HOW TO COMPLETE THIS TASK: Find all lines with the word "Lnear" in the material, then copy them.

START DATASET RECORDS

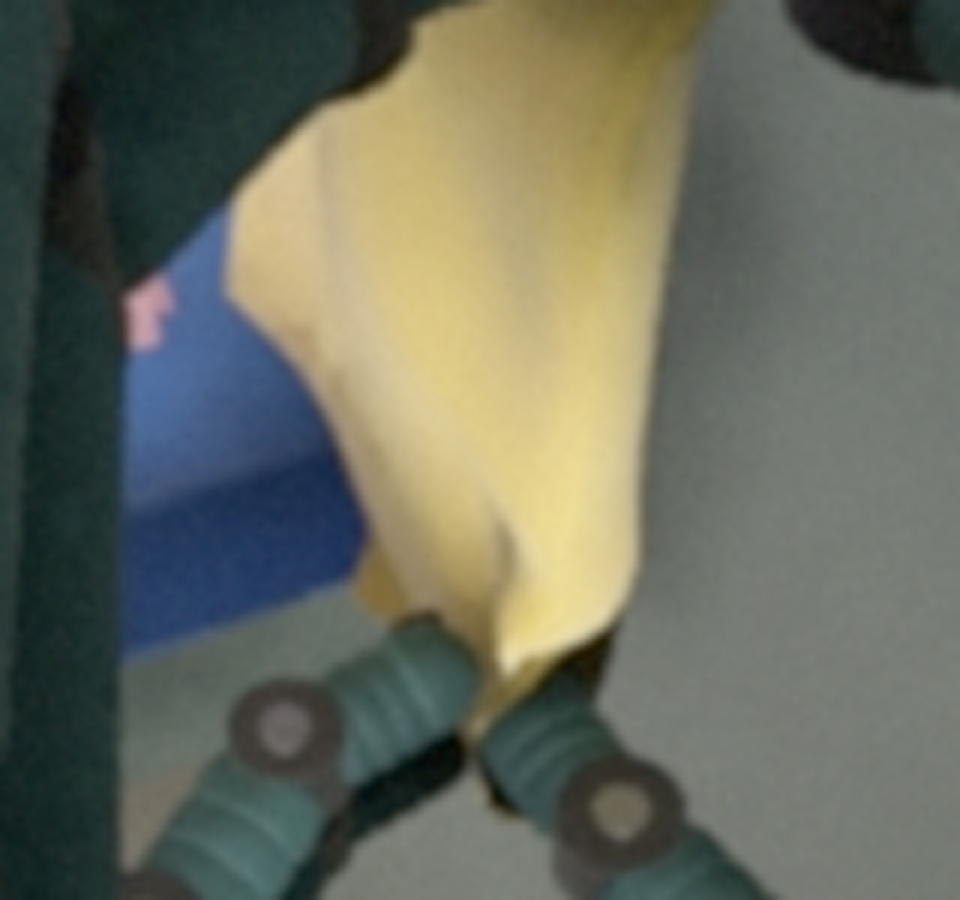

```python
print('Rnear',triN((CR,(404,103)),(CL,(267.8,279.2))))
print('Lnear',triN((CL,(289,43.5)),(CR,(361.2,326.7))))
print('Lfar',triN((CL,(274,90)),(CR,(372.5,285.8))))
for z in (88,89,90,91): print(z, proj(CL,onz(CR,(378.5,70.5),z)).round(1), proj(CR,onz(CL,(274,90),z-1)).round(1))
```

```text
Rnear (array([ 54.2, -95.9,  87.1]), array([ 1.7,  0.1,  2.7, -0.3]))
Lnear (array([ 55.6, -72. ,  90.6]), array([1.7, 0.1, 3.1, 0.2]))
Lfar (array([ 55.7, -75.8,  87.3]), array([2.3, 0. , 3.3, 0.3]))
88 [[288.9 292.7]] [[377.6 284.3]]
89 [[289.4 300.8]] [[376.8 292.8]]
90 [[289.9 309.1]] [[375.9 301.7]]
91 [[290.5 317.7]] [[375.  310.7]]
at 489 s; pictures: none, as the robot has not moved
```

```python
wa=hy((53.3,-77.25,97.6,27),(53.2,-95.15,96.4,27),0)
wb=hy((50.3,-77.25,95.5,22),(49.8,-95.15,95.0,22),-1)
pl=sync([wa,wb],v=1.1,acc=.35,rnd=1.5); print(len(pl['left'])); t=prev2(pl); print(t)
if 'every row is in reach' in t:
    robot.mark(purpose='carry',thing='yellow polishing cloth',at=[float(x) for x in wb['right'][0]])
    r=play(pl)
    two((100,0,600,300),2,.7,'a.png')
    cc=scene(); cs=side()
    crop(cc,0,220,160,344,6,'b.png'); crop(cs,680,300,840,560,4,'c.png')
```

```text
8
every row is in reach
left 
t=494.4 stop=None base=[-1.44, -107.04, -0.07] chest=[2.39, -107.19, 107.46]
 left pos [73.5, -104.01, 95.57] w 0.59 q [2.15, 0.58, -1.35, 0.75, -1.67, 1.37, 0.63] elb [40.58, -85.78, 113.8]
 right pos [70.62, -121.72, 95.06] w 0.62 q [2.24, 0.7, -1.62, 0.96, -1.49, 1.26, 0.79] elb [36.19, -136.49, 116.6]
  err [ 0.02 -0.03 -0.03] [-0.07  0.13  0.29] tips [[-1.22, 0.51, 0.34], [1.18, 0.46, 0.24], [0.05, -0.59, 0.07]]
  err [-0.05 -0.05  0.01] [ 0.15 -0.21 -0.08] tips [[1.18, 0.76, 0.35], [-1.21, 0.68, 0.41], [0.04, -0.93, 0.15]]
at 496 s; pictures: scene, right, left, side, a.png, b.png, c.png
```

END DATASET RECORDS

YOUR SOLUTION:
print('Lnear',triN((CL,(289,43.5)),(CR,(361.2,326.7))))
Lnear (array([ 55.6, -72. ,  90.6]), array([1.7, 0.1, 3.1, 0.2]))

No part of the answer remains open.